The experience of the last year illustrates the divide, and also gives an idea of where the balance now lies, especially among the alleged “elite” in business, media, government, and politics. The safetyism and collectivism of the advocates of mask mandates and lockdowns (in the face of much evidence of their inefficacy, and irrefutable evidence of their costs) is pitted against those who bridle at restrictions on individual choice.

But Covidianism is more than a mirror on social changes that have taken place and existing fissures: it is driving further changes away from the frontier Americanism ethos. The lockdowns, and the self-limiting behavior promoted by the endless drumbeat of doom-and-gloom emanating from government and media, are gutting one of the major bulwarks of Jacksonian America–small business–while at the same time greatly empowering large enterprises and governments. Indeed, every time it looks like there may be some respite, the lockdowns and restrictions are slammed down again, and yet again–despite the lack of evidence of their efficacy in fighting Covid and the palpable evidence of their baleful economic consequences.

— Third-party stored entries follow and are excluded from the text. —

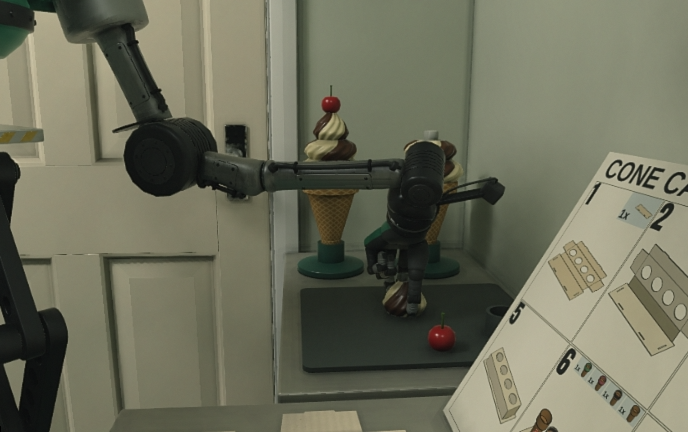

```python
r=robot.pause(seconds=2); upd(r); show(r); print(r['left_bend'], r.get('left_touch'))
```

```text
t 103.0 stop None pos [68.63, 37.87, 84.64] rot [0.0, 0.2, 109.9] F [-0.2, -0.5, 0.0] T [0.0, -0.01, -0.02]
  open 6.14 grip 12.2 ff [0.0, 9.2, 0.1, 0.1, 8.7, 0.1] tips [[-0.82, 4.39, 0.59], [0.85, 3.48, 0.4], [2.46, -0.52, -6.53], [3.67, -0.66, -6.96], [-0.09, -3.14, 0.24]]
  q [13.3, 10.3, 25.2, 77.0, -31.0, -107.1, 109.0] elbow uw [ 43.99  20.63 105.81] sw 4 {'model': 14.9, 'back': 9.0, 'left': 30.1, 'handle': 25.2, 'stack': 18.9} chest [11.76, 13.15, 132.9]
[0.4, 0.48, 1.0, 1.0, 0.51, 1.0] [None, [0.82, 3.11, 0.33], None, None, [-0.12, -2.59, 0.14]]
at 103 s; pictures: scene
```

Those on the collectivist side–in the US, but especially outside the US–see this as a golden opportunity to throttle their individualist enemies. Call it “The Great Reset” or “Build Back Better” or whatever other Orwellian phrase du jour they choose, the collectivists see Covid as an opportunity to reorganize society on collectivist lines, and to quash “selfish” individualism. It has proved so much more powerful a bludgeon than “climate change” to achieve their agenda, so they are wielding it with a relish.

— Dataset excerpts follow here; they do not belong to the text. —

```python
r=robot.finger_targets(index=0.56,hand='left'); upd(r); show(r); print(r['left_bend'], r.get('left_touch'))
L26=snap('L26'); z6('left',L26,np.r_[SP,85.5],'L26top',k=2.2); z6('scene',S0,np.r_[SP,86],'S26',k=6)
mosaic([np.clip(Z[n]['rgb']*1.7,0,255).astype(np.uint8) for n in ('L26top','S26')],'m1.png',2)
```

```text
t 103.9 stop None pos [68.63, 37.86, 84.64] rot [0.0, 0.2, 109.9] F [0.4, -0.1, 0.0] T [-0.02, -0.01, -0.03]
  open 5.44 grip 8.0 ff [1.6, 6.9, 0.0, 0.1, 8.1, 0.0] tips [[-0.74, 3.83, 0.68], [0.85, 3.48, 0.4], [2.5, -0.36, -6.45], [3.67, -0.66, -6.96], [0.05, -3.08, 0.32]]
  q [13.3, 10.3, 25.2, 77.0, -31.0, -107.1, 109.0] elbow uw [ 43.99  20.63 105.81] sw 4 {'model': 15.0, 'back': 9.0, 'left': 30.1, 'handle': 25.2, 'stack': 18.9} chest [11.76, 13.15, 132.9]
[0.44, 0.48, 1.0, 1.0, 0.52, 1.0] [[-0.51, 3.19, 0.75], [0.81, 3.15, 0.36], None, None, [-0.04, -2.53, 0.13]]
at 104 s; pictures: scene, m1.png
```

I say “opportunity”, which suggests that seizing on the Covid hammer is merely opportunism–letting no good crisis go to waste. But the utility of Covidianism in the advance of collectivism has raised questions in some minds as to whether this is more than mere opportunism.

I would say that in this century, and through much of the late years of the last, the frontier ethos was fighting a rear guard action. The Trump years have been, to a considerable degree, a particularly intense battle in that fighting retreat. This is why the 2020 election was so pivotal–if it had gone the other way (and it is defensible based on evidence to say if it had not been stolen) the collectivist surge might have suffered a serious setback. But in the event, it was the individualists who suffered the reverse.

The battle is not over yet. The inherent flaws in collectivism, and the very real potential that the 2020 winners may succumb to Victory Disease and overreach, could lead to an individualist comeback, a la the late-1970s/early-1980s. But even then, there is a ratchet effect at work. Each rebound starts from a lower level, and seldom is able to restore things to the way they were before the previous decline.

A rather bleak prognosis, I’m afraid. But there is honor–and sometimes profit–in fighting against heavy odds. That’s a frontier value too. That is what I will strive to do. I hope you do as well. Perhaps we can seize victory from the jaws of defeat. But only if we fight, and never if we submit.